ECLI:NL:CRVB:2022:2081
Centrale Raad van Beroep
- Hoger beroep
- Rechtspraak.nl
Hoger beroep tegen afwijzing verzoek om terug te komen van besluiten over WAO-uitkering
In deze zaak gaat het om een hoger beroep van appellant tegen de afwijzing van het verzoek om terug te komen van in rechte vaststaande besluiten over zijn WAO-uitkering. Appellant ontving van 9 november 2004 tot 5 juli 2005 een WAO-uitkering van 80 tot 100% en kreeg op 21 mei 2007 opnieuw een uitkering toegekend, maar nu van 15 tot 25%. Het Uwv weigerde in 2012 en 2014 de mate van arbeidsongeschiktheid te verhogen. In 2016 werd de uitkering van appellant verhoogd naar 80 tot 100% op basis van een rapport van verzekeringsarts P.J.A.J. van Amelsfoort. Appellant verzocht in 2019 het Uwv om de mate van arbeidsongeschiktheid met terugwerkende kracht vast te stellen op 100%, maar dit verzoek werd afgewezen omdat er geen nieuwe feiten of omstandigheden waren.
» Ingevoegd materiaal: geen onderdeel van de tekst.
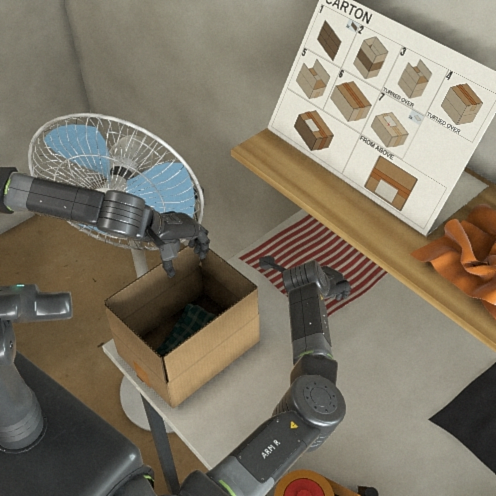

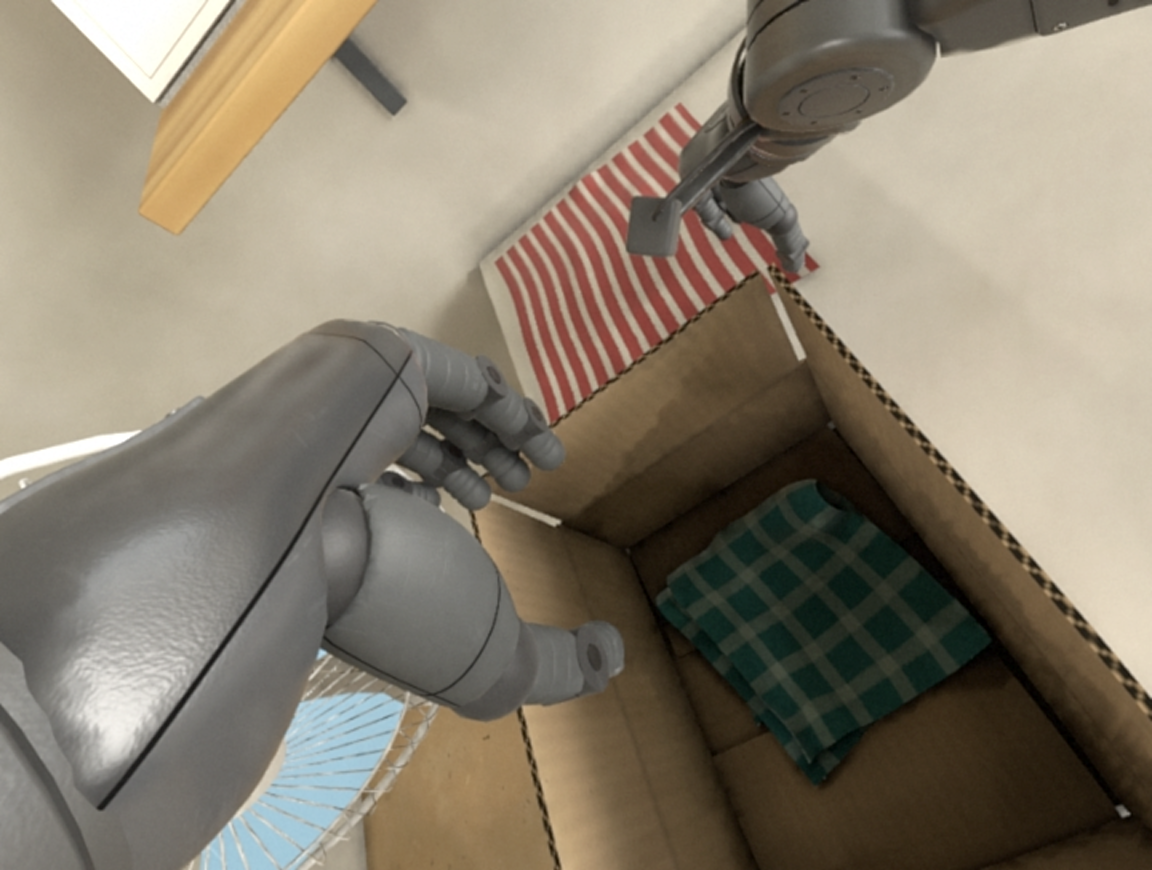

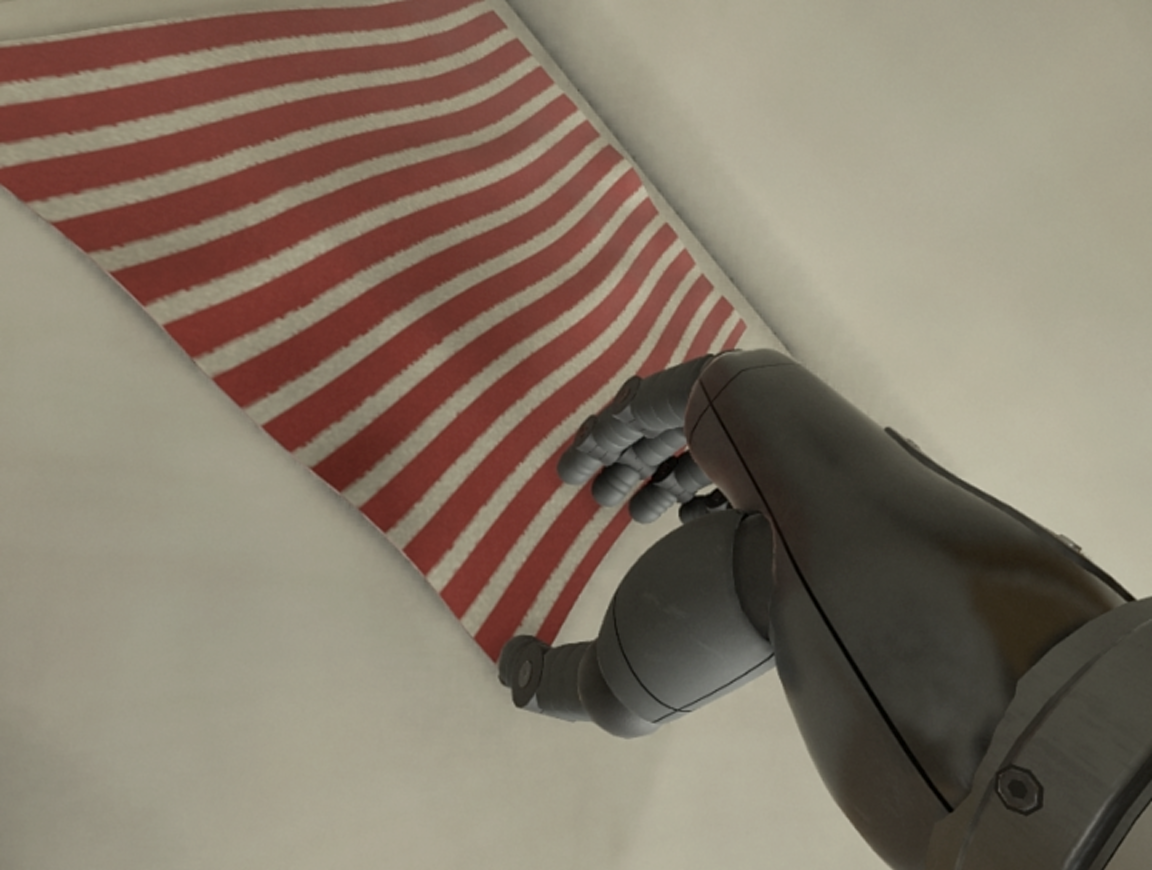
De rechtbank Gelderland verklaarde het beroep van appellant ongegrond, wat leidde tot het hoger beroep bij de Centrale Raad van Beroep. Appellant stelde dat het rapport van Van Amelsfoort als nieuw feit moest worden aangemerkt, maar de Raad oordeelde dat dit rapport enkel betrekking had op de situatie per 29 maart 2016 en niet op de periode daarvoor. De Raad bevestigde dat er geen sprake was van nieuwe feiten of veranderde omstandigheden die de eerdere besluiten konden ondermijnen. De herhaalde aanvraag van appellant werd afgewezen, en de Raad oordeelde dat het bestreden besluit niet evident onredelijk was. De uitspraak van de rechtbank werd bevestigd.